Книги

Мастерство Некрасова

22
18
20
22
24
26
28
30

«Граф был образцом добродетели!»

Прославление добродетели являлось таким же оплотом николаевской кнутобойной монархии, как пресловутая казенная триада: «православие, самодержавие, народность».

Поэтому представителям прогрессивного лагеря необходимо было разоблачать это взлелеянное крепостничеством слово, показать, что оно входит в систему правительственного лицемерия, государственной лиги.

Это и было начато «Мертвыми душами». Там уже в первой главе мы читаем про отъявленного пройдоху и плута:

«Говорили ли о добродетели, и о добродетели рассуждал он очень хорошо, даже со слезами на глазах».

Некрасов в своих ранних сатирах пошел по тому же пути. В каждой из них слово добродетель он прочно прикрепил к негодяям.

В «Современной оде» он так и говорит одному из них:

Украшают тебя добродетели, До которых другим далеко. (I, 11)
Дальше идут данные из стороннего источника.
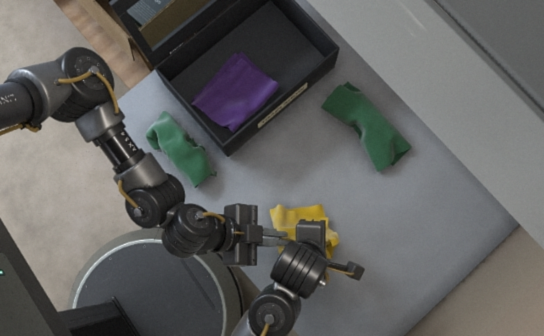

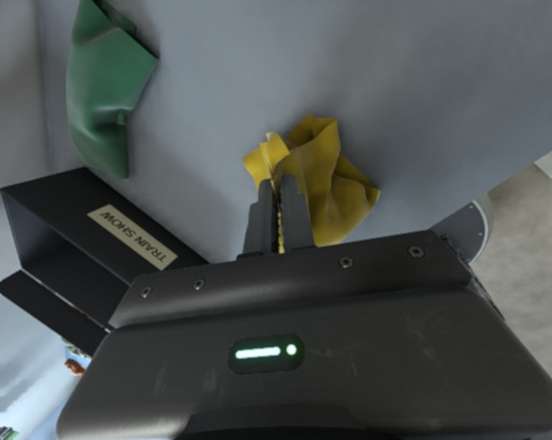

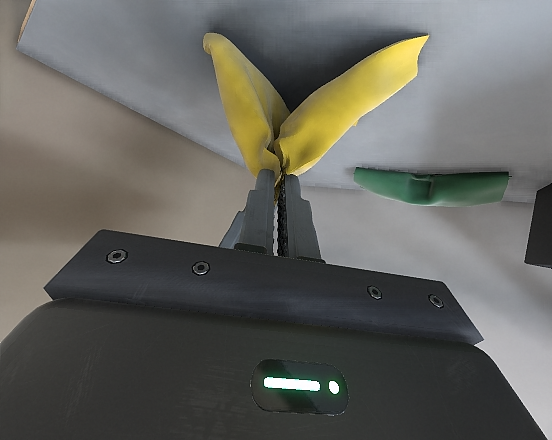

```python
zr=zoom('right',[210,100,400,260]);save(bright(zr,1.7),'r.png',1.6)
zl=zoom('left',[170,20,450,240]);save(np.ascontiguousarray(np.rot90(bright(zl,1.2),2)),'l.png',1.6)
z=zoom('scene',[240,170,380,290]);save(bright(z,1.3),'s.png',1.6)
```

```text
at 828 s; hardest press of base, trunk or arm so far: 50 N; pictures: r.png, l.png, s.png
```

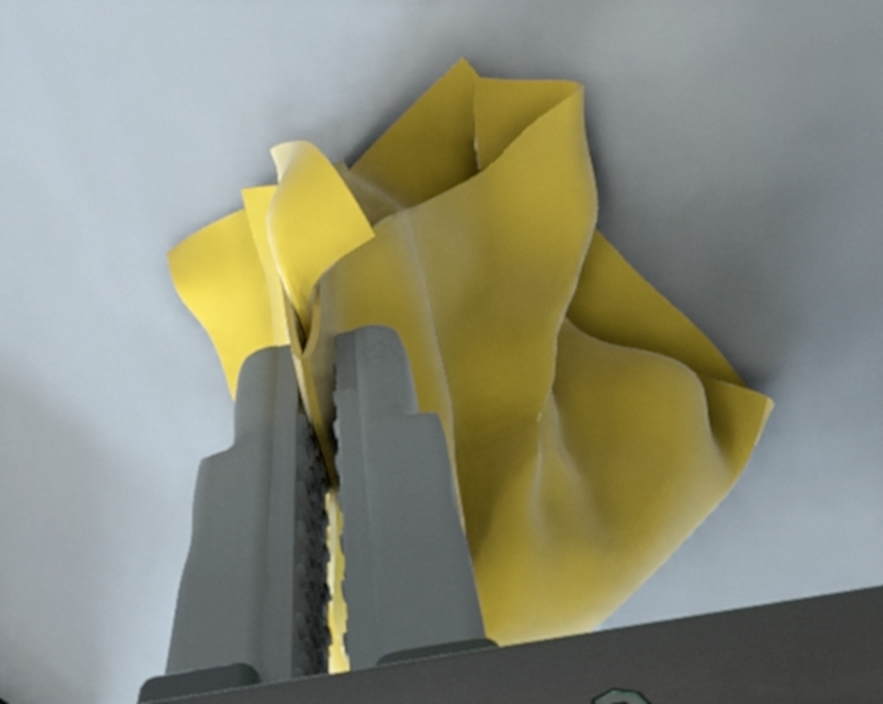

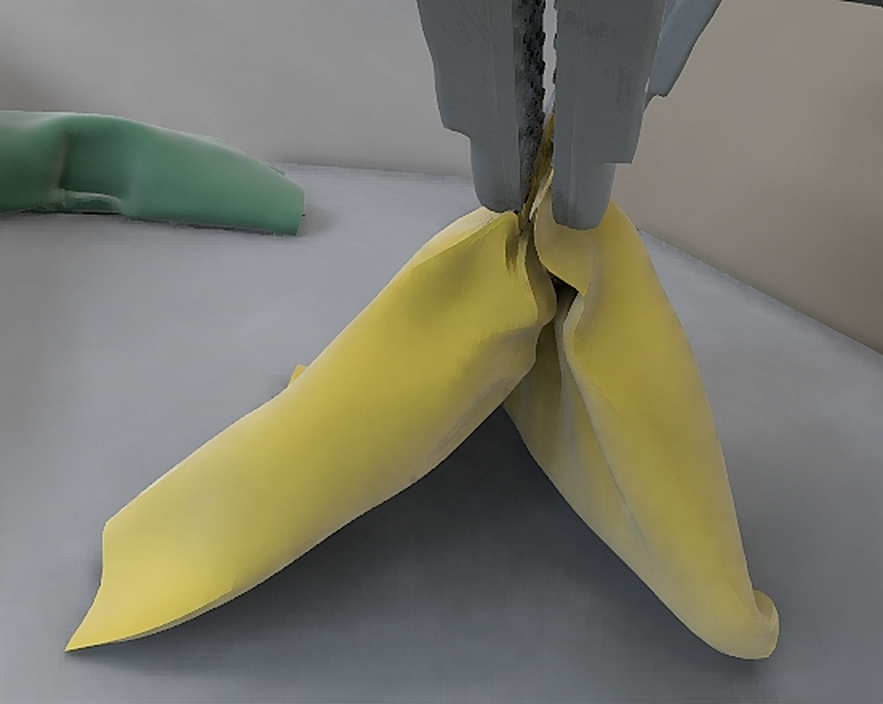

В стихотворении «Чиновник» такой же стяжатель и вор славит добродетель по-чичиковски:

И называл святую добродетель Первейшим украшением души. (I, 194) Третий сам говорит о себе: «...я благонамерен, За добро стою!» (I, 20)

(На казарменно-казенном языке того времени «благонамеренность» и «добродетель» — синонимы.)

Четвертый даже похваляется своей добродетелью:

Живя согласно с строгою моралью, Я никому не сделал в жизни зла. (I, 45)

Пятый тоже объявляет себя апостолом нравственности:

И сам я теперь благоденствую, И счастье вокруг себя лью: Я нравы людей совершенствую, Полезный пример подаю. (I, 153)

И в своих позднейших стихах, уже не относящихся к этому циклу, Некрасов точно так же указывал, что в тогдашнем растленном быту добродетель есть псевдоним негодяйства:

— Тут нужна лишь добродетель! — (III, 117)

говорил у него темный делец. А о другом, наиболее презренном и гнусном, поэт опять-таки восклицал с ироническим пафосом:

Муза! воспой же его добродетели! (II, 75)

Всюду та же гоголевская тема: фарисейство социального уклада, поголовное лицемерие привилегированных классов, под прикрытием которого насильники всех рангов совершают свои преступления.

Здесь некрасовская сатира непосредственно связана с гоголевской.

«Теперь, — писал Гоголь, — у нас подлецов не бывает, есть люди благонамеренные, приятные, а таких, которые бы на всеобщий позор выставили свою физиогномию под публичную оплеуху, отыщется разве каких-нибудь два, три человека, да и те уже говорят теперь о добродетели» («Мертвые души», гл. XI).

«Плут (по выражению Гоголя в «Театральном разъезде»), корчащий рожу благонамеренного человека», был тогда центральной фигурой самодержавно-крепостнического быта. Благонамеренность (то есть верность режиму) ценилась тогда превыше всего. И ею оправдывались любые пороки. «Царство грабежа и благонамеренности», — сказал о тогдашней официальной России один из летописцев той эпохи.[77]

Всем жизнеописанием Чичикова Гоголь продемонстрировал перед читательской массой, что в ту пору благонамеренность была неразрывно сопряжена с грабежом.

Уже здесь, на этом малом примере, можно отчетливо видеть, как велико было единение Некрасова с Гоголем и как упорно поэт продолжал его дело.

Но продолжать — не значит повторять и копировать. Поэзия Некрасова есть новый этап гоголевского направления, этап, на котором обличение общественных зол сочетается с призывами к активному уничтожению их.